Use case: controlling financial resources
Policy queries enable you to dynamically generate user interfaces with open-ended decision requests and access control logic defining user permissions.
To see how you might use policy queries to dynamically drive a user interface as part of your financial authorization flow, consider the kinds of questions pertinent to controlling bank customers' access:
-
Which accounts can this customer request a transfer from?
-
Which accounts can this customer withdraw from?
-
Which actions can this customer perform on a specific checking account?
Suppose you are a bank and want to control which accounts are displayed to a customer attempting to make a transaction.
Instead of executing a batch of decision requests to determine which accounts or actions a subject is permitted to access, policy queries enable you to execute a single decision request that returns a collections of values, rather than a simple Permit
or Deny
.
First, you create attributes and sub-attributes in your Trust Framework to represent the subjects, actions, and resources around which you want to build access control policies:
-
BankAccount
: Represents the financial resources you want to protect.-
BankAccount.owner
: Represents the owner of a given protected resource.
-
-
BankAction
: Represents the range of actions customers want to perform on your protected resources. -
BankUserId
: Identifies the customer requesting to act on an account.
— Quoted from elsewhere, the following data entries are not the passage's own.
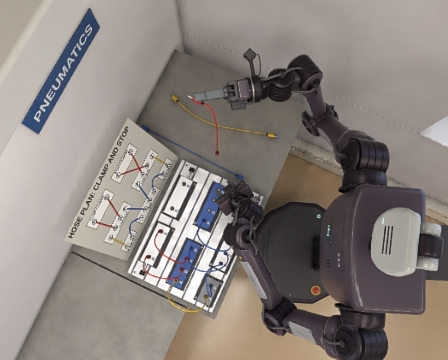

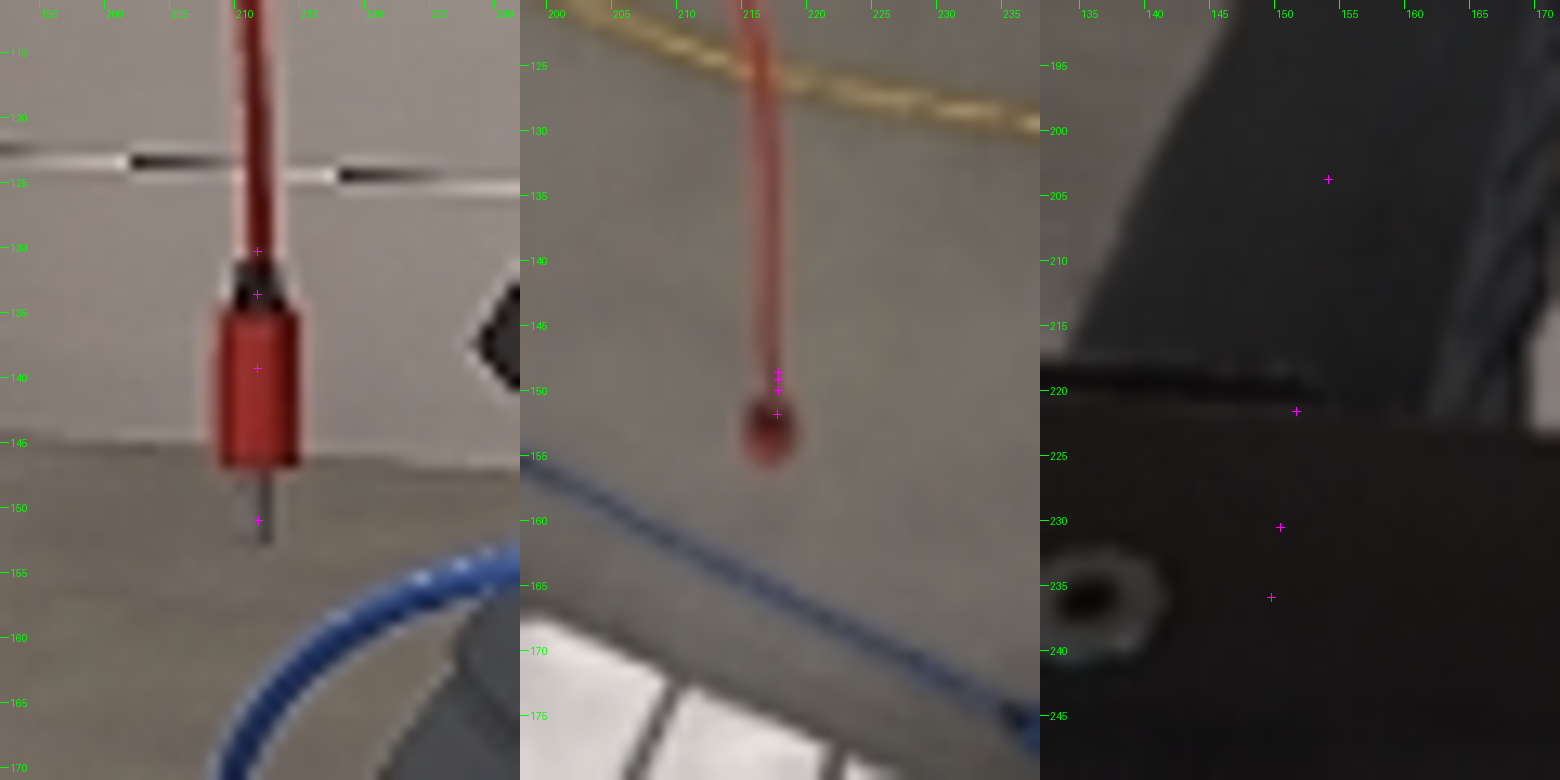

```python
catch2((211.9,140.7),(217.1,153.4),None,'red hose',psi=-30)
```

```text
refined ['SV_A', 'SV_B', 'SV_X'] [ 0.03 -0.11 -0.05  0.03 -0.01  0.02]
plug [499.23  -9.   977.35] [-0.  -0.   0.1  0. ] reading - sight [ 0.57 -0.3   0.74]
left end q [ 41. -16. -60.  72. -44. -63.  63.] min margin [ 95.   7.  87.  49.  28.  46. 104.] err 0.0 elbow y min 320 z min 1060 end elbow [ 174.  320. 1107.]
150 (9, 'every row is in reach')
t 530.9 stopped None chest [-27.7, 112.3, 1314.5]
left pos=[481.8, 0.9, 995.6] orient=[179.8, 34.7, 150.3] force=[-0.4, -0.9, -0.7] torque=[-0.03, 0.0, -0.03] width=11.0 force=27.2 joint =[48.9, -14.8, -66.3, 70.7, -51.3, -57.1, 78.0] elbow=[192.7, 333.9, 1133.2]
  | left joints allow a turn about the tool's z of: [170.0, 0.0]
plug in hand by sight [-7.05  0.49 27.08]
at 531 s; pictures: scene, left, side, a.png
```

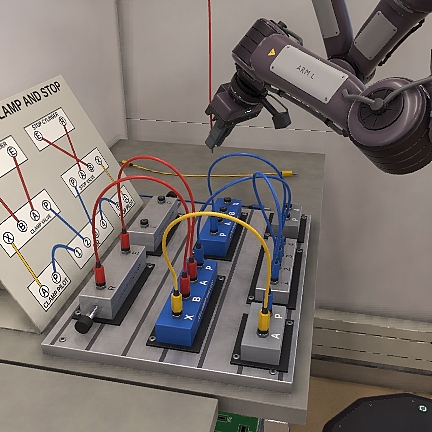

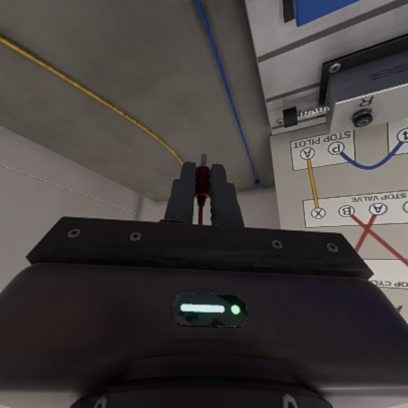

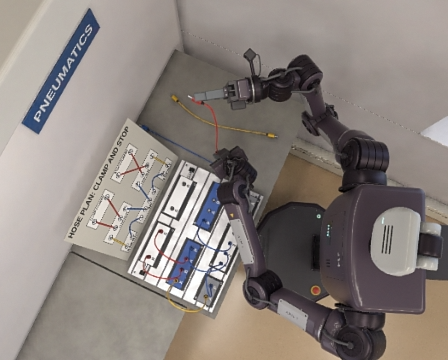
Using these attributes as a foundation, you then create policies to model the desired business logic. In the following example, the policy checks both whether the requesting customer owns the account that they want to act on, and whether the requested action is transfer
. If either of these conditions is not met, the decision engine returns Deny
. Otherwise, it returns Permit
.
Next, you enable query settings for each attribute that you want to leave valueless in a query decision request. If you want to know which accounts a given customer can charge, you must enable query settings for the BankAccount attribute. Remember that after you enable query settings, you must specify a source collection attribute for the query attribute to resolve from. In this example, the BankAccount attribute is configured as a query attribute with an AccountCollection source attribute that resolves from a collection constant.
At a more technical level, when a query attribute is not assigned a value in a query decision request, the decision engine executes a batch of decision requests made to the JSON PDP API to determine which accounts return a Permit
decision and which accounts return a Deny
decision, given relevant context. Using the returned collection of accounts that the customer is authorized to act on, your application learns which accounts to display based on the requesting customer’s ID, the relevant account’s owner, and the requested action.